His eyes are forlorn as they search mine. “Is he still alive, after all this horror?”
“Yes,” I say, reaching up to fold his thin hands in mine. “And he needs your help. The people must show Atalantia that they did not abet the enemy. That they did not simply wait to be saved. They saved themselves. I promise she will see that. I promise we will show that to the worlds with spectacle they have never before seen.”
There’s a knock at the door. “Begone, Exeter!”
Exeter enters anyway. “Apologies, sir, but the dominus requested a nightcap of the fortifying variety.” He strides into the room, followed by the entirety of Glirastes’s remaining staff.
“What is the meaning of this?” Glirastes shouts. “Can’t you see we are—”
Exeter goes swiftly to a knee and bends his head to me.

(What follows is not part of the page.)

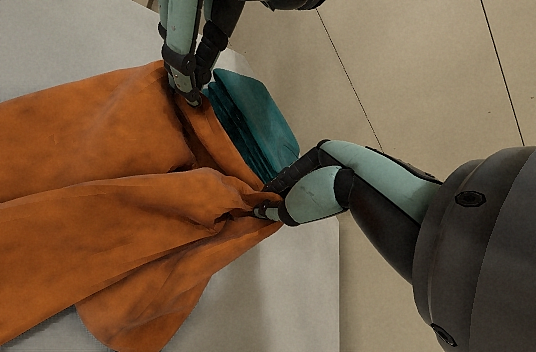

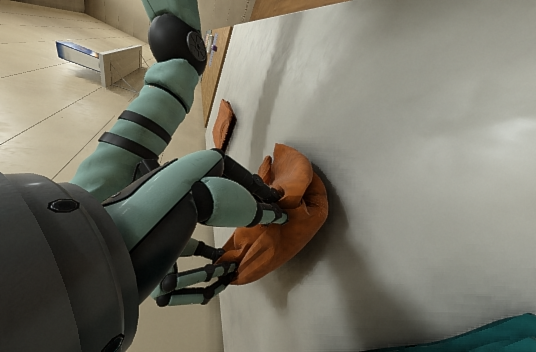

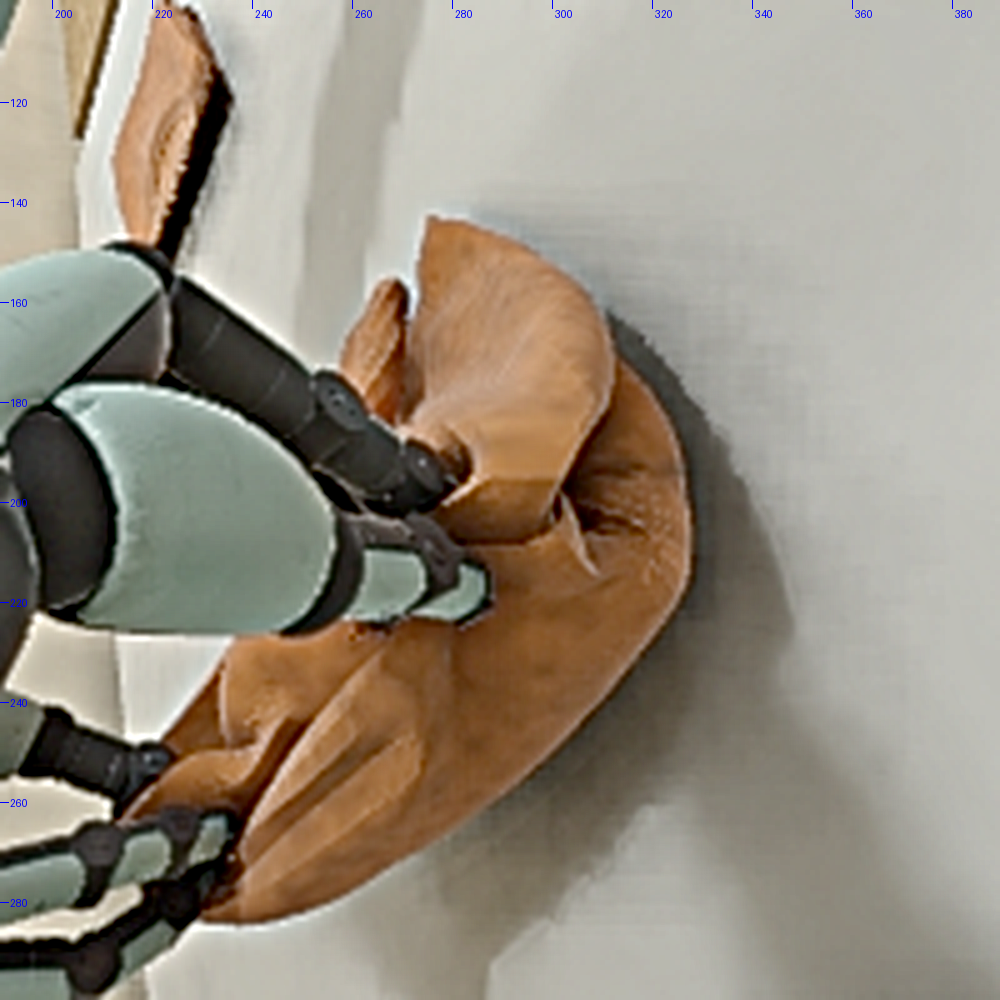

The lowColor staff join him. “The Heir of Silenius has returned,” Exeter proclaims. “The loyal stand ready, my Sovereign.”
I take Glirastes’s hands in mine. “There are more men and women in this city who believe in the order of the Society more than the empty promises of the Rising. I do not know them. But you know them, and they know you. Pick the most loyal and the most influential of each Color, and tell them the Heir of Silenius has returned. He has not forgotten them, and he asks them to join him in taking back their rightful home from the Martian marauders. Not for Votum. Not for Atalantia. But for Heliopolis and the Society.”